Psalms 140

1 God, get me out of here, away from this evil; protect me from these vicious people.
2 All they do is think up new ways to be bad; they spend their days plotting war games.
3 They practice the sharp rhetoric of hate and hurt, speak venomous words that maim and kill.
4 God, keep me out of the clutch of these wicked ones, protect me from these vicious people;
5 Stuffed with self-importance, they plot ways to trip me up, determined to bring me down. These crooks invent traps to catch me and do their best to incriminate me.
6 I prayed, "God, you're my God! Listen, God! Mercy!
7 God, my Lord, Strong Savior, protect me when the fighting breaks out!
8 Don't let the wicked have their way, God, don't give them an inch!"
9 These troublemakers all around me - let them drown in their own verbal poison.
10 Let God pile hellfire on them, let him bury them alive in crevasses!
11 These loudmouths - don't let them be taken seriously; These savages - let the Devil hunt them down!
12 I know that you, God, are on the side of victims, that you care for the rights of the poor.
13 And I know that the righteous personally thank you, that good people are secure in your presence.

Psalms 140 Commentary

Chapter 140

David encourages himself in God. (1-7) He prays for, and prophesies the destruction of, his persecutors. (8-13)

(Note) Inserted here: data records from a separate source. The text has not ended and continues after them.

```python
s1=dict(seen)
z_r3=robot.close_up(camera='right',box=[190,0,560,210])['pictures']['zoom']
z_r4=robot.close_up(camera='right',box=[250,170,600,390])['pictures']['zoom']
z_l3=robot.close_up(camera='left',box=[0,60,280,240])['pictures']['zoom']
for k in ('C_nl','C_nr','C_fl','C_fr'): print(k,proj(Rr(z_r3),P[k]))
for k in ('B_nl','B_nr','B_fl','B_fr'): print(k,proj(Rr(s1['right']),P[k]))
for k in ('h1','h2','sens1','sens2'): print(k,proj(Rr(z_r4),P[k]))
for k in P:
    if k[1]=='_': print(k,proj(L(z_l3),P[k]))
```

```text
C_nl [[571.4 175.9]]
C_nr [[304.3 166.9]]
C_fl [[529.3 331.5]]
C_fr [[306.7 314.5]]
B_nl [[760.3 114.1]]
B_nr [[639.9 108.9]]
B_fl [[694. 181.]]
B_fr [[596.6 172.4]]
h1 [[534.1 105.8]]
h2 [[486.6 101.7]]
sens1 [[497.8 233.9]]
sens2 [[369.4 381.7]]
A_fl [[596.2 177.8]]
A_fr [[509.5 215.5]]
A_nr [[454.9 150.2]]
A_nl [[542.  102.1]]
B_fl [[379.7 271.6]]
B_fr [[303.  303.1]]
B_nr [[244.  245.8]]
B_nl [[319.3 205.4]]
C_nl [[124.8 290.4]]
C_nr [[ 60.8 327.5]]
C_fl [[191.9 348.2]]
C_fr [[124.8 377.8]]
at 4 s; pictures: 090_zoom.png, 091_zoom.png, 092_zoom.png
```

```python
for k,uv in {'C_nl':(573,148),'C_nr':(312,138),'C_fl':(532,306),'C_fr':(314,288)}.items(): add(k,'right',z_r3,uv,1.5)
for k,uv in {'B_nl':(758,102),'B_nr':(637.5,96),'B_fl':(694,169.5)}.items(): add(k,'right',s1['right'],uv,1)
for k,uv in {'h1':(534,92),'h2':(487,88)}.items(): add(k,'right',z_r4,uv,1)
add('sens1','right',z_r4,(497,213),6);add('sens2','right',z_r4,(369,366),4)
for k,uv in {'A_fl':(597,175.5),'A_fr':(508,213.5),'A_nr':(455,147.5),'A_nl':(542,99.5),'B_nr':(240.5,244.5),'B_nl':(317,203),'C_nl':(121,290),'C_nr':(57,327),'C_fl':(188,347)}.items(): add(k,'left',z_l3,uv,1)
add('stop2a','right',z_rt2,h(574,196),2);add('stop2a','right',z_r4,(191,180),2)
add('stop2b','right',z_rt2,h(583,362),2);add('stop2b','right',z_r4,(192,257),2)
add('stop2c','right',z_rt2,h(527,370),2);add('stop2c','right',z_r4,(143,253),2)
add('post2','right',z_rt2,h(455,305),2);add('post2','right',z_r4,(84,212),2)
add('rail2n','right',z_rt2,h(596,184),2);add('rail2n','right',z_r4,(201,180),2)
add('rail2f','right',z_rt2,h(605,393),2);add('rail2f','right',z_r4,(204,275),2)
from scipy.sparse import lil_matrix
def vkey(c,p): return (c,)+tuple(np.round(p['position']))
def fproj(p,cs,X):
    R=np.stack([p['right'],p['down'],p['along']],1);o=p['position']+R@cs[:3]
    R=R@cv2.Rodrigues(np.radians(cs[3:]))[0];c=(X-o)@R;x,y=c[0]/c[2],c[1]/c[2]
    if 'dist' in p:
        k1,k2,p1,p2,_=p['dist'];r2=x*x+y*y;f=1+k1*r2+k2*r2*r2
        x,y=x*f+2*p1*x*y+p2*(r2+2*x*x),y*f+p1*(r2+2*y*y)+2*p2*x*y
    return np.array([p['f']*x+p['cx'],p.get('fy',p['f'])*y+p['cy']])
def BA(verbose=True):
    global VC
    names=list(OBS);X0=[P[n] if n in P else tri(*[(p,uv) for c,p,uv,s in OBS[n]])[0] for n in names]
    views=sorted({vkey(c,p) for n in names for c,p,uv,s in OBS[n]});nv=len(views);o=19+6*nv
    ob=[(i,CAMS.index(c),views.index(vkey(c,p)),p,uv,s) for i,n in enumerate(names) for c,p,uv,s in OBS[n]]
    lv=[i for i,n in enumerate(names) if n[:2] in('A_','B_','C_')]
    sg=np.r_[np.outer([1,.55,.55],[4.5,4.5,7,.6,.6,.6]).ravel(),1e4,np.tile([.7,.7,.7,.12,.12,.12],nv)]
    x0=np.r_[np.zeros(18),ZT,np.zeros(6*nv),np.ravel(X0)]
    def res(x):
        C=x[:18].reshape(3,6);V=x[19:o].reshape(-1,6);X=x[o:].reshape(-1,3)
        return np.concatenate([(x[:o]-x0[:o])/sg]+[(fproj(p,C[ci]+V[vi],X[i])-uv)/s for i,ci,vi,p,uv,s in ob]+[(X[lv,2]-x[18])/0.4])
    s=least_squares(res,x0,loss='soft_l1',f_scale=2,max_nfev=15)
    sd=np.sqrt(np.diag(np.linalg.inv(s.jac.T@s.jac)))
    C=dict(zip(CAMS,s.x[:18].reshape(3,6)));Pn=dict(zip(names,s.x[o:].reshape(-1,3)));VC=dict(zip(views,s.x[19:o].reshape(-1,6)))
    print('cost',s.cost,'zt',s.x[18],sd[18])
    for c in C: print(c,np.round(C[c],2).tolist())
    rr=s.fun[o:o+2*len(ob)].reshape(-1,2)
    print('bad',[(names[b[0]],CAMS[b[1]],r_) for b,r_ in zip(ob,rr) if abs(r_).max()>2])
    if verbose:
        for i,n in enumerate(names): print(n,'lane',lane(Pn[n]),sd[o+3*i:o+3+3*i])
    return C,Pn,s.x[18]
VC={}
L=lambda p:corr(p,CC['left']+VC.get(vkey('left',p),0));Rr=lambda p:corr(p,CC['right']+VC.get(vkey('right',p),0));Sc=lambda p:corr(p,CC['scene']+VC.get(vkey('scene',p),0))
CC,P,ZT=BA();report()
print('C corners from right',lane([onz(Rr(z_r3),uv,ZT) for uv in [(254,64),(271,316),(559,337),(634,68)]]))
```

Verses 1-7 The more danger appears, the more earnest we should be in prayer to God. All are safe whom the Lord protects. If he be for us, who can be against us? We should especially watch and pray, that the Lord would hold up our goings in his ways, that our footsteps slip not. God is as able to keep his people from secret fraud as from open force; and the experience we have had of his power and care, in dangers of one kind, may encourage us to depend upon him in other dangers.

Verses 8-13 Believers may pray that God would not grant the desires of the wicked, nor further their evil devices. False accusers will bring mischief upon themselves, even the burning coals of Divine vengeance. And surely the righteous shall dwell in God's presence, and give him thanks for evermore. This is true thanksgiving, even thanks-living: this use we should make of all our deliverances, we should serve God the more closely and cheerfully. Those who, though evil spoken of and ill-used by men, are righteous in the sight of God, being justified by the righteousness of Christ, which is imputed to them, and received by faith, as the effect of which, they live soberly and righteously; these give thanks to the Lord, for the righteousness whereby they are made righteous, and for every blessing of grace, and mercy of life.

Chapter Summary

To the chief Musician, A Psalm of David. This psalm, A ben Ezra says, was composed by David before he was king; and Kimchi says, it is concerning Doeg and the Ziphites, who calumniated him to Saul; and, according to our English contents, it is a prayer of David to be delivered from Saul and Doeg. The Syriac inscription is, "said by David, when Saul threw a javelin at him to kill him, but it struck the wall; but, spiritually, the words of him that cleaves to God, and contends with his enemies." R. Obadiah says, it was made at the persecution of David by Saul, which was before the kingdom of David; as the persecution (of Gog) is before the coming of the Messiah. It is indeed before his spiritual coming, but not before his coming in the flesh; and David may be very well considered in the psalm as a type of Christ, for he was particularly so in his sufferings, as well as in other things.